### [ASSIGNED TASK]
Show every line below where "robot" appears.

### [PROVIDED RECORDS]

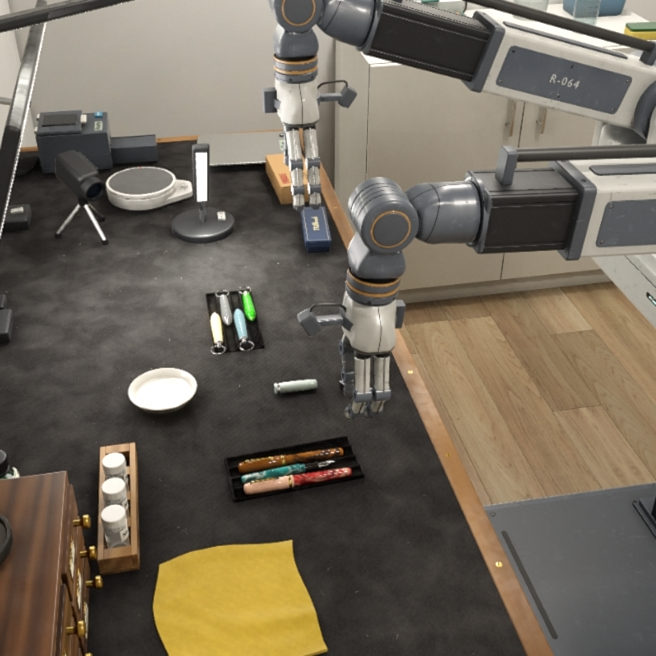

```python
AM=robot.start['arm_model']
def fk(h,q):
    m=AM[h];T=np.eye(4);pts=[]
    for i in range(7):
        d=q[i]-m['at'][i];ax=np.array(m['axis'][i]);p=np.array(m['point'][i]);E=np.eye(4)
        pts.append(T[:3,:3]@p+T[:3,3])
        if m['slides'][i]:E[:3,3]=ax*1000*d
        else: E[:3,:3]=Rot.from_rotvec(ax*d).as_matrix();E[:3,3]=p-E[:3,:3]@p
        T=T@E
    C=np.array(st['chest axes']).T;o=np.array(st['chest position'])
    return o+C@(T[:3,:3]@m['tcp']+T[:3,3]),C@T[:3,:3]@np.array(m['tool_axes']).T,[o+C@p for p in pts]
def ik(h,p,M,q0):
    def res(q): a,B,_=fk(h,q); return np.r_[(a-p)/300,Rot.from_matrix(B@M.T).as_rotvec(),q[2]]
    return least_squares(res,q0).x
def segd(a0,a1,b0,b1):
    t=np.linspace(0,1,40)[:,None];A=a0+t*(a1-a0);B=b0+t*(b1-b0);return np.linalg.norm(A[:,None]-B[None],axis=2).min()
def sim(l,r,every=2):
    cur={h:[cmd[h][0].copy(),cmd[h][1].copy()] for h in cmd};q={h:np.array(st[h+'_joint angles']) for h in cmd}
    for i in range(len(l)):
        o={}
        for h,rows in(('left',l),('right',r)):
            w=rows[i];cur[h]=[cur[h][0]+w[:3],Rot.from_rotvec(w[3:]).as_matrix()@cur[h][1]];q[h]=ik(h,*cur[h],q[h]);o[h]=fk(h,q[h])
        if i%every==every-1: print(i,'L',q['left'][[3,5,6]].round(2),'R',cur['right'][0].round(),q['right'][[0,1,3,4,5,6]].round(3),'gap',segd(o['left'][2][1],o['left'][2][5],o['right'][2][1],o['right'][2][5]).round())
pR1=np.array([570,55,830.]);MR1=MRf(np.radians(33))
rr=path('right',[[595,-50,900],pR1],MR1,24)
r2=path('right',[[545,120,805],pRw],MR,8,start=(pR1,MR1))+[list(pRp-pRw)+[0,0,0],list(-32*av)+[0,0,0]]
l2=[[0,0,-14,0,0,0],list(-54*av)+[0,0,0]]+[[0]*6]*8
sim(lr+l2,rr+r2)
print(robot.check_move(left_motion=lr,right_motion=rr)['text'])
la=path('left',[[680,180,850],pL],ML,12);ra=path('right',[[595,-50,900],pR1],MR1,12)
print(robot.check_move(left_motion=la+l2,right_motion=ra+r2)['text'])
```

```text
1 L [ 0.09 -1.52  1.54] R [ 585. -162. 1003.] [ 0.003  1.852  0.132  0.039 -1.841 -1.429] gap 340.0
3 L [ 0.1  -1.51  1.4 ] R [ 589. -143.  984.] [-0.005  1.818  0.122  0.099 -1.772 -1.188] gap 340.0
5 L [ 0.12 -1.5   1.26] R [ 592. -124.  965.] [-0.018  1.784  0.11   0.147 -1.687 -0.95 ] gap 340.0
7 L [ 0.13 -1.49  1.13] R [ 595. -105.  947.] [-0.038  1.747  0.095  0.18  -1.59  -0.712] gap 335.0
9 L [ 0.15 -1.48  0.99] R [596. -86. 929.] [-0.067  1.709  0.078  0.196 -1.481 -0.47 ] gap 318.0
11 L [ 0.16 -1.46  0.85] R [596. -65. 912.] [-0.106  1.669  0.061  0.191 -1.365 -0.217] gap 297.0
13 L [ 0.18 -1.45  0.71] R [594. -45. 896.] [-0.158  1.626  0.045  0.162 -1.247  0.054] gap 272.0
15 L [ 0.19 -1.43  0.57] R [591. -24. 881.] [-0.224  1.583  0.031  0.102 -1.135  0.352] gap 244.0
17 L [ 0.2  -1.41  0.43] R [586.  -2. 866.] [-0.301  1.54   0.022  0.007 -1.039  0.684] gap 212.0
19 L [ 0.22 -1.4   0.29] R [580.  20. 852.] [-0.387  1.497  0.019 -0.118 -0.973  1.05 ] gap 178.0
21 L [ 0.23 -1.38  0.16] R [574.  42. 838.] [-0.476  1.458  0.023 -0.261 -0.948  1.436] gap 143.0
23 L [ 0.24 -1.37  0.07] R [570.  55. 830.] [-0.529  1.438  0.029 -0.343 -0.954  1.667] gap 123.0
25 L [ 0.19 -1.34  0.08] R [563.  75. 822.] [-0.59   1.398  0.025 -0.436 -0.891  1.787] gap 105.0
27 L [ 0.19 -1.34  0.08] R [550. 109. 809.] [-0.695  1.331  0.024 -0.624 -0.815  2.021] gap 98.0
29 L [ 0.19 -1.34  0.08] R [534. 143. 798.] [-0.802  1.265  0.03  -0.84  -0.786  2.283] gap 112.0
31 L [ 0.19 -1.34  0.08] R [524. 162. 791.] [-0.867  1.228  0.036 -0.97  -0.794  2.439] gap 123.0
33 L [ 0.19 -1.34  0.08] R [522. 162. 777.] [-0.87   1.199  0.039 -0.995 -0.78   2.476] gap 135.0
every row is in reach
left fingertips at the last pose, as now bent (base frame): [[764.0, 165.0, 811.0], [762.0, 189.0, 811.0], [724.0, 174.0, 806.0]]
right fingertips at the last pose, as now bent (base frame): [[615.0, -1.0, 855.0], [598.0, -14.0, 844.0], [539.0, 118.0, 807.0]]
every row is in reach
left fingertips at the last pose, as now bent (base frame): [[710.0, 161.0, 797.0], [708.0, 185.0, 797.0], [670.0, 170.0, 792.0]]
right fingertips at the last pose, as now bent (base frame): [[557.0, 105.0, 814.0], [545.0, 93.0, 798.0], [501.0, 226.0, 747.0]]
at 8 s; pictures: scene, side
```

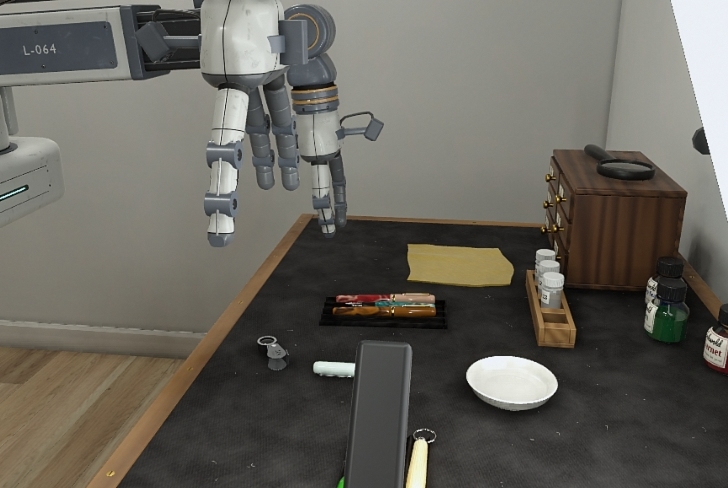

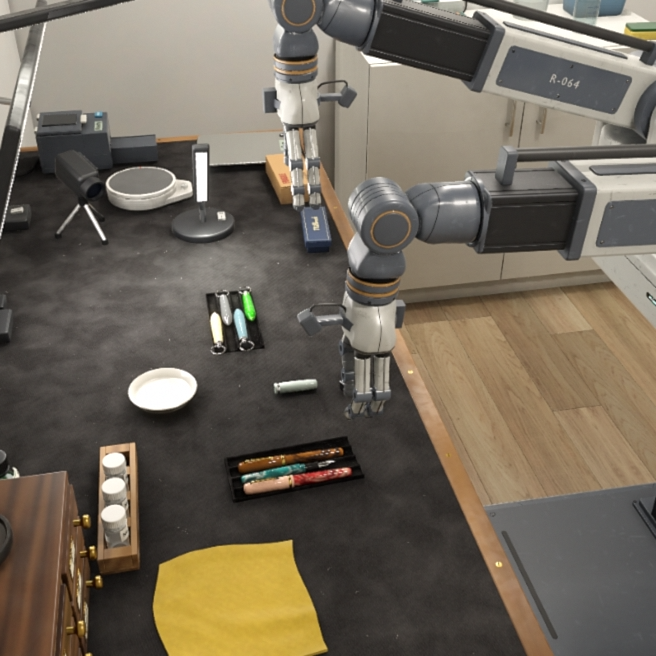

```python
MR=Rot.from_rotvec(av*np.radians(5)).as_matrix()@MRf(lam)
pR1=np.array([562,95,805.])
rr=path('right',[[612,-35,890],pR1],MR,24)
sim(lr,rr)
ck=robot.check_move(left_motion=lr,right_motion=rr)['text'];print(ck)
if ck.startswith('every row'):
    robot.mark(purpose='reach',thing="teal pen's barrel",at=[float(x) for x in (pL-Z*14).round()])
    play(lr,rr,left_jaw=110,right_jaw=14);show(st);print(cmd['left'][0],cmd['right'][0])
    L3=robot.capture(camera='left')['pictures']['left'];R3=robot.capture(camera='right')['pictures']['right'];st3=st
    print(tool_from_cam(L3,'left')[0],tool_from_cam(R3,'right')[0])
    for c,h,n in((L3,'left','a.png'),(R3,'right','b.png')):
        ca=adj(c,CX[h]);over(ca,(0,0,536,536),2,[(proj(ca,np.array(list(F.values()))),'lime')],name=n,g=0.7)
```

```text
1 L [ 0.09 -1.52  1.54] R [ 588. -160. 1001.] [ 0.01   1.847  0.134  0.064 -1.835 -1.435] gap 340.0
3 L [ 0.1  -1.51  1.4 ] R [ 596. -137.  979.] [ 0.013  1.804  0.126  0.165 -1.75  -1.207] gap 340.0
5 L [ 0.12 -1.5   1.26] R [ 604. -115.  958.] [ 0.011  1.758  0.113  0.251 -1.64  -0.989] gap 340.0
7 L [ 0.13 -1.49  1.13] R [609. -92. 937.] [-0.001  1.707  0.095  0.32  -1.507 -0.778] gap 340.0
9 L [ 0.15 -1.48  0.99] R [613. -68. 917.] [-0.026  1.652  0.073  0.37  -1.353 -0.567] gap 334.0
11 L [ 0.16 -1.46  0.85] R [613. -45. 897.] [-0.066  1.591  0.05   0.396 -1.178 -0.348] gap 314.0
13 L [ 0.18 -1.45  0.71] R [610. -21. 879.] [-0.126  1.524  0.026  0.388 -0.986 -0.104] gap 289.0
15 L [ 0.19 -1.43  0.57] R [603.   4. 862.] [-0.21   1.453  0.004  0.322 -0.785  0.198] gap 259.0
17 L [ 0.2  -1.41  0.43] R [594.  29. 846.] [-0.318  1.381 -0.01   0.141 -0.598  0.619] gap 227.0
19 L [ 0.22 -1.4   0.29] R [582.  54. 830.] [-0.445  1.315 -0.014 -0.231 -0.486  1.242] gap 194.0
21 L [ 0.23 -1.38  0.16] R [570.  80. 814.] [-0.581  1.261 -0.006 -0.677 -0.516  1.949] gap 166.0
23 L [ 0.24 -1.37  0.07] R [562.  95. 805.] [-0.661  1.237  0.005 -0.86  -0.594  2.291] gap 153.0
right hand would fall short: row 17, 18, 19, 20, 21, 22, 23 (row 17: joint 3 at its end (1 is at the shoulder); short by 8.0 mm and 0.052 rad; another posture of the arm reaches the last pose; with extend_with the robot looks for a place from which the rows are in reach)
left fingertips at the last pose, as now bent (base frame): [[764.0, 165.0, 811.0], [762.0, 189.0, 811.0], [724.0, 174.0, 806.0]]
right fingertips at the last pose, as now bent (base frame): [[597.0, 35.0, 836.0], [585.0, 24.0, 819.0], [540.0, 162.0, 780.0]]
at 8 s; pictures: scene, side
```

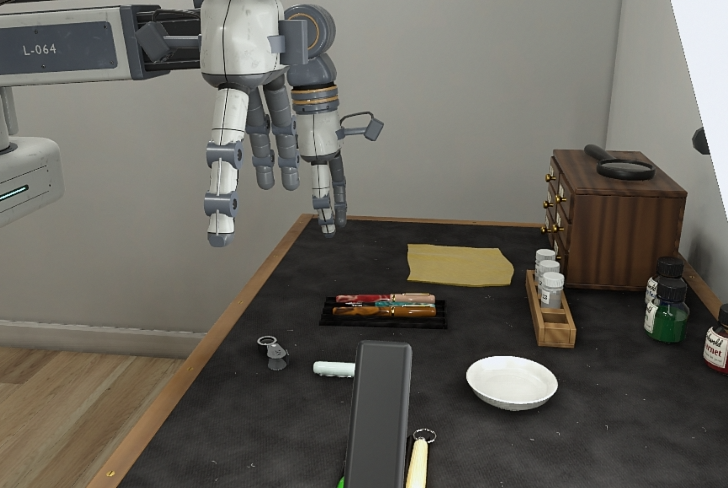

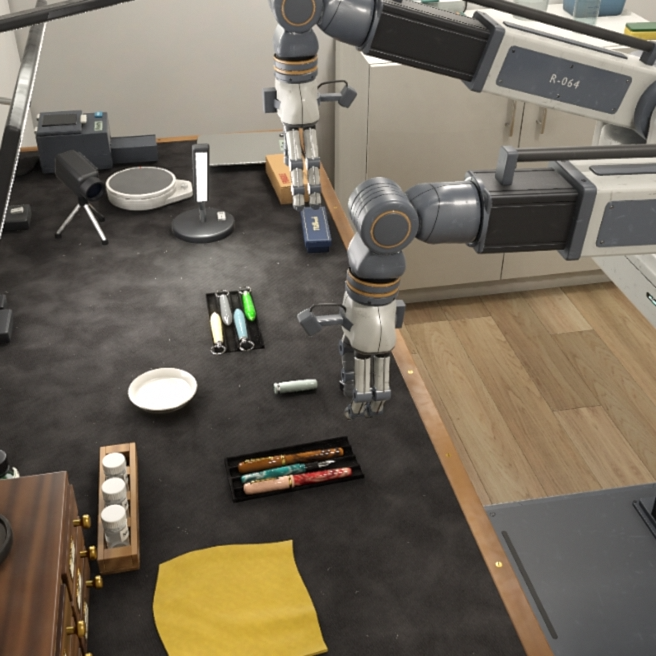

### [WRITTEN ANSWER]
AM=robot.start['arm_model']
print(robot.check_move(left_motion=lr,right_motion=rr)['text'])
print(robot.check_move(left_motion=la+l2,right_motion=ra+r2)['text'])
ck=robot.check_move(left_motion=lr,right_motion=rr)['text'];print(ck)
    robot.mark(purpose='reach',thing="teal pen's barrel",at=[float(x) for x in (pL-Z*14).round()])
    L3=robot.capture(camera='left')['pictures']['left'];R3=robot.capture(camera='right')['pictures']['right'];st3=st
right hand would fall short: row 17, 18, 19, 20, 21, 22, 23 (row 17: joint 3 at its end (1 is at the shoulder); short by 8.0 mm and 0.052 rad; another posture of the arm reaches the last pose; with extend_with the robot looks for a place from which the rows are in reach)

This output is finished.